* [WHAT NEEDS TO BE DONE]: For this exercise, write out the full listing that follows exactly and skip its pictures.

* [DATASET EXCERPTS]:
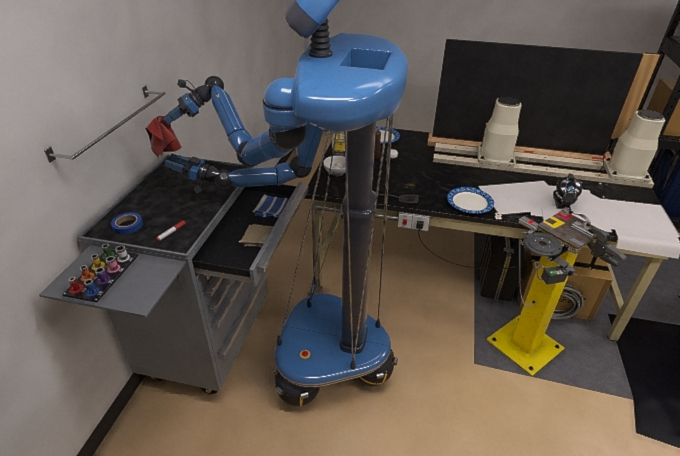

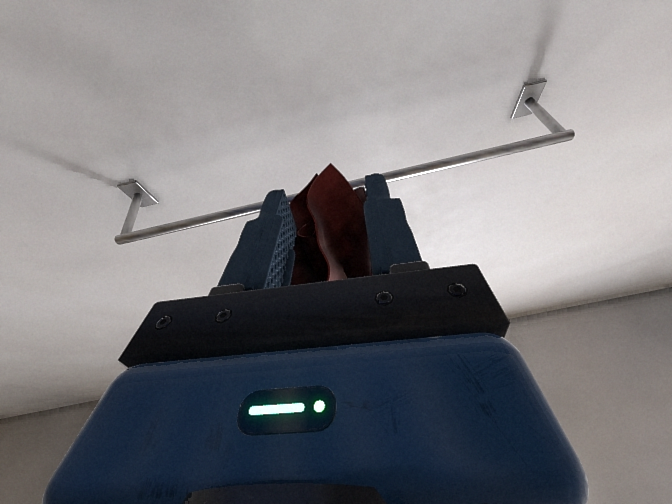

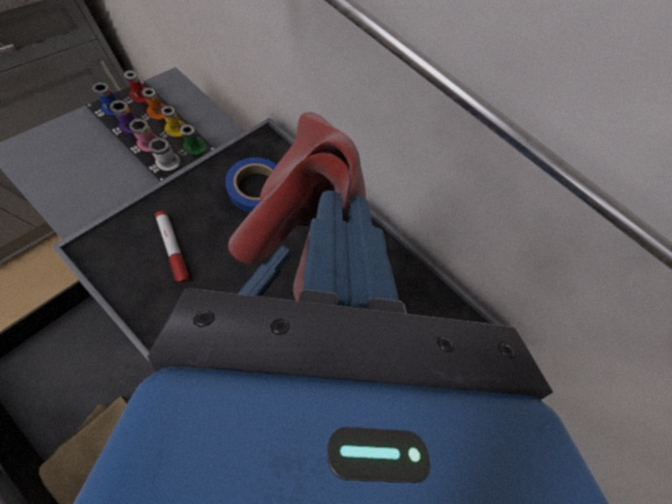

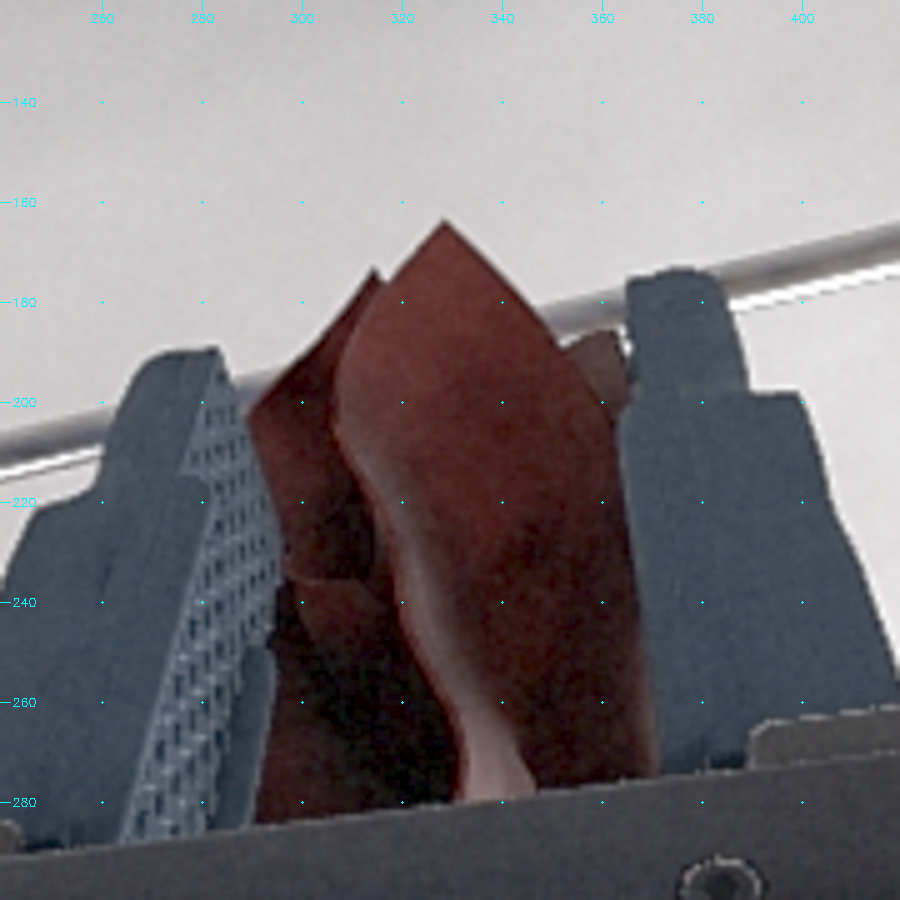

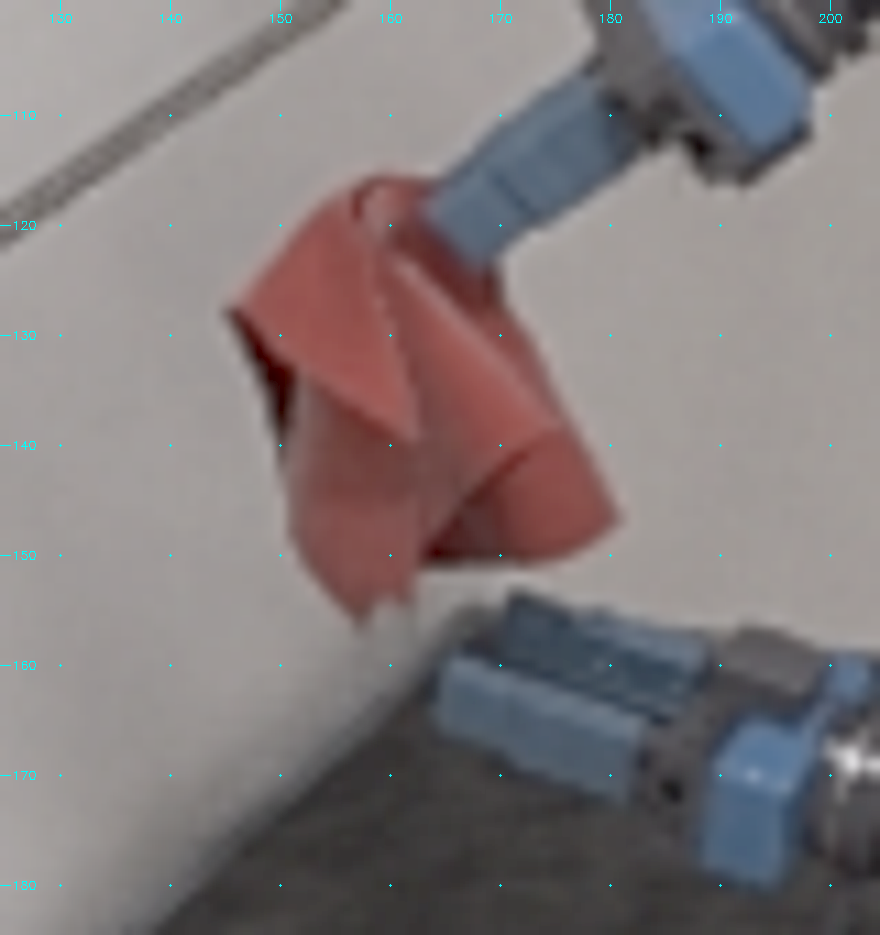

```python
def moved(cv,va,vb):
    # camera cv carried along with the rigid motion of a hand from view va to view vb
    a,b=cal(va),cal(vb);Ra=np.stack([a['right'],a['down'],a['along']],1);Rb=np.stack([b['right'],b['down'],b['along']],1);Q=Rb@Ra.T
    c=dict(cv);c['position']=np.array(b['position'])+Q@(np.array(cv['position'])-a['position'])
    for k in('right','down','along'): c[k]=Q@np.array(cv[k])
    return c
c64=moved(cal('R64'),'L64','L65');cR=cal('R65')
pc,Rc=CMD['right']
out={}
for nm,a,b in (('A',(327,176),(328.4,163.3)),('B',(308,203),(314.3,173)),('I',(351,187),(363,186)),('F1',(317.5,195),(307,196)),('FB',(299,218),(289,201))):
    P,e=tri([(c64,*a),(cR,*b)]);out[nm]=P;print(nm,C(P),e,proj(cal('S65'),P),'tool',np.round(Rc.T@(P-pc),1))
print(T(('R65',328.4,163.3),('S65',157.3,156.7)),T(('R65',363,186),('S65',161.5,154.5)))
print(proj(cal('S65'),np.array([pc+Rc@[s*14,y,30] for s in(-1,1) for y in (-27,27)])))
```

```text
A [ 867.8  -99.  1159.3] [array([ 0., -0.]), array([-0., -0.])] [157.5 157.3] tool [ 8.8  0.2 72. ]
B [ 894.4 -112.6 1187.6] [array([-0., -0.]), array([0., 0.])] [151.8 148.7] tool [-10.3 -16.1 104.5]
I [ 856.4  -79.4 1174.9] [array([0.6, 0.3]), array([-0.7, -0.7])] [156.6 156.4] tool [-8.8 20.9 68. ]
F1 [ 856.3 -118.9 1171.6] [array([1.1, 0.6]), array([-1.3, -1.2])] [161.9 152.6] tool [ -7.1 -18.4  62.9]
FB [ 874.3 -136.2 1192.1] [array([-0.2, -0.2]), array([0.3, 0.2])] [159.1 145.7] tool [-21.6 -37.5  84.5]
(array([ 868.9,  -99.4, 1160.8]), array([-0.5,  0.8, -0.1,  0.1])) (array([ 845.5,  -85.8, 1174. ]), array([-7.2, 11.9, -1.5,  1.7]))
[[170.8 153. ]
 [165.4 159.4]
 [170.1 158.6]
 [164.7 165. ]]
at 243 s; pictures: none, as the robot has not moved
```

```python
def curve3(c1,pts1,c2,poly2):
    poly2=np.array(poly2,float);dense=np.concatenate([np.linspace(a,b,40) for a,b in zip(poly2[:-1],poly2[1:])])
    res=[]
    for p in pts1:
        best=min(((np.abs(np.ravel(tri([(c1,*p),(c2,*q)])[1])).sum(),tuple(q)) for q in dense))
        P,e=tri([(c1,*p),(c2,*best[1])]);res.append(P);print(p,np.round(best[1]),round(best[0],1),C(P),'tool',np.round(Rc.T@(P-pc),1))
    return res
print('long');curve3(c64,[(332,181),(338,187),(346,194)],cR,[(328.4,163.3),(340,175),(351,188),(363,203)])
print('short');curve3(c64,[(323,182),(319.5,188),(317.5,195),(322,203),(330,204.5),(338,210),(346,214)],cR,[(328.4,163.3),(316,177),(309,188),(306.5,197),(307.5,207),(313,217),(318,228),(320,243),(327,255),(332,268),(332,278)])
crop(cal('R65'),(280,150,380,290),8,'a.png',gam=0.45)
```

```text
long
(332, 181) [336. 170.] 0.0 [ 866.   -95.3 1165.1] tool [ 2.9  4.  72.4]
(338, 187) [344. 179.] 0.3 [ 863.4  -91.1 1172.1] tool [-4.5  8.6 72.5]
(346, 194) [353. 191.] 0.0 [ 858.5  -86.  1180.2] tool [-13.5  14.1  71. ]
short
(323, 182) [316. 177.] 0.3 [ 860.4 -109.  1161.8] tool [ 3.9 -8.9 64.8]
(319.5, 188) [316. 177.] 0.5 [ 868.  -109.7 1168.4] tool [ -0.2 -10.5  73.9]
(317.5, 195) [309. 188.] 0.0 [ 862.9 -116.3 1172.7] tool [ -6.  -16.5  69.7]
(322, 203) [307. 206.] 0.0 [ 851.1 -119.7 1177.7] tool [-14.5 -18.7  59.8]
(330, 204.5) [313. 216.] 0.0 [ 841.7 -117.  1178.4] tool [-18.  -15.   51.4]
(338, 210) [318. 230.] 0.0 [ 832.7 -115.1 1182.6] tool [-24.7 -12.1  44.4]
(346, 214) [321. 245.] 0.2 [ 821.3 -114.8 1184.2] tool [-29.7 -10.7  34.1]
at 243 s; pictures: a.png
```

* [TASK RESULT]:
```python
def moved(cv,va,vb):
    # camera cv carried along with the rigid motion of a hand from view va to view vb
    a,b=cal(va),cal(vb);Ra=np.stack([a['right'],a['down'],a['along']],1);Rb=np.stack([b['right'],b['down'],b['along']],1);Q=Rb@Ra.T
    c=dict(cv);c['position']=np.array(b['position'])+Q@(np.array(cv['position'])-a['position'])
    for k in('right','down','along'): c[k]=Q@np.array(cv[k])
    return c
c64=moved(cal('R64'),'L64','L65');cR=cal('R65')
pc,Rc=CMD['right']
out={}
for nm,a,b in (('A',(327,176),(328.4,163.3)),('B',(308,203),(314.3,173)),('I',(351,187),(363,186)),('F1',(317.5,195),(307,196)),('FB',(299,218),(289,201))):
    P,e=tri([(c64,*a),(cR,*b)]);out[nm]=P;print(nm,C(P),e,proj(cal('S65'),P),'tool',np.round(Rc.T@(P-pc),1))
print(T(('R65',328.4,163.3),('S65',157.3,156.7)),T(('R65',363,186),('S65',161.5,154.5)))
print(proj(cal('S65'),np.array([pc+Rc@[s*14,y,30] for s in(-1,1) for y in (-27,27)])))
```

```text
A [ 867.8  -99.  1159.3] [array([ 0., -0.]), array([-0., -0.])] [157.5 157.3] tool [ 8.8  0.2 72. ]
B [ 894.4 -112.6 1187.6] [array([-0., -0.]), array([0., 0.])] [151.8 148.7] tool [-10.3 -16.1 104.5]
I [ 856.4  -79.4 1174.9] [array([0.6, 0.3]), array([-0.7, -0.7])] [156.6 156.4] tool [-8.8 20.9 68. ]
F1 [ 856.3 -118.9 1171.6] [array([1.1, 0.6]), array([-1.3, -1.2])] [161.9 152.6] tool [ -7.1 -18.4  62.9]
FB [ 874.3 -136.2 1192.1] [array([-0.2, -0.2]), array([0.3, 0.2])] [159.1 145.7] tool [-21.6 -37.5  84.5]
(array([ 868.9,  -99.4, 1160.8]), array([-0.5,  0.8, -0.1,  0.1])) (array([ 845.5,  -85.8, 1174. ]), array([-7.2, 11.9, -1.5,  1.7]))
[[170.8 153. ]
 [165.4 159.4]
 [170.1 158.6]
 [164.7 165. ]]
at 243 s; pictures: none, as the robot has not moved
```

```python
def curve3(c1,pts1,c2,poly2):
    poly2=np.array(poly2,float);dense=np.concatenate([np.linspace(a,b,40) for a,b in zip(poly2[:-1],poly2[1:])])
    res=[]
    for p in pts1:
        best=min(((np.abs(np.ravel(tri([(c1,*p),(c2,*q)])[1])).sum(),tuple(q)) for q in dense))
        P,e=tri([(c1,*p),(c2,*best[1])]);res.append(P);print(p,np.round(best[1]),round(best[0],1),C(P),'tool',np.round(Rc.T@(P-pc),1))
    return res
print('long');curve3(c64,[(332,181),(338,187),(346,194)],cR,[(328.4,163.3),(340,175),(351,188),(363,203)])
print('short');curve3(c64,[(323,182),(319.5,188),(317.5,195),(322,203),(330,204.5),(338,210),(346,214)],cR,[(328.4,163.3),(316,177),(309,188),(306.5,197),(307.5,207),(313,217),(318,228),(320,243),(327,255),(332,268),(332,278)])
crop(cal('R65'),(280,150,380,290),8,'a.png',gam=0.45)
```

```text
long
(332, 181) [336. 170.] 0.0 [ 866.   -95.3 1165.1] tool [ 2.9  4.  72.4]
(338, 187) [344. 179.] 0.3 [ 863.4  -91.1 1172.1] tool [-4.5  8.6 72.5]
(346, 194) [353. 191.] 0.0 [ 858.5  -86.  1180.2] tool [-13.5  14.1  71. ]
short
(323, 182) [316. 177.] 0.3 [ 860.4 -109.  1161.8] tool [ 3.9 -8.9 64.8]
(319.5, 188) [316. 177.] 0.5 [ 868.  -109.7 1168.4] tool [ -0.2 -10.5  73.9]
(317.5, 195) [309. 188.] 0.0 [ 862.9 -116.3 1172.7] tool [ -6.  -16.5  69.7]
(322, 203) [307. 206.] 0.0 [ 851.1 -119.7 1177.7] tool [-14.5 -18.7  59.8]
(330, 204.5) [313. 216.] 0.0 [ 841.7 -117.  1178.4] tool [-18.  -15.   51.4]
(338, 210) [318. 230.] 0.0 [ 832.7 -115.1 1182.6] tool [-24.7 -12.1  44.4]
(346, 214) [321. 245.] 0.2 [ 821.3 -114.8 1184.2] tool [-29.7 -10.7  34.1]
at 243 s; pictures: a.png
```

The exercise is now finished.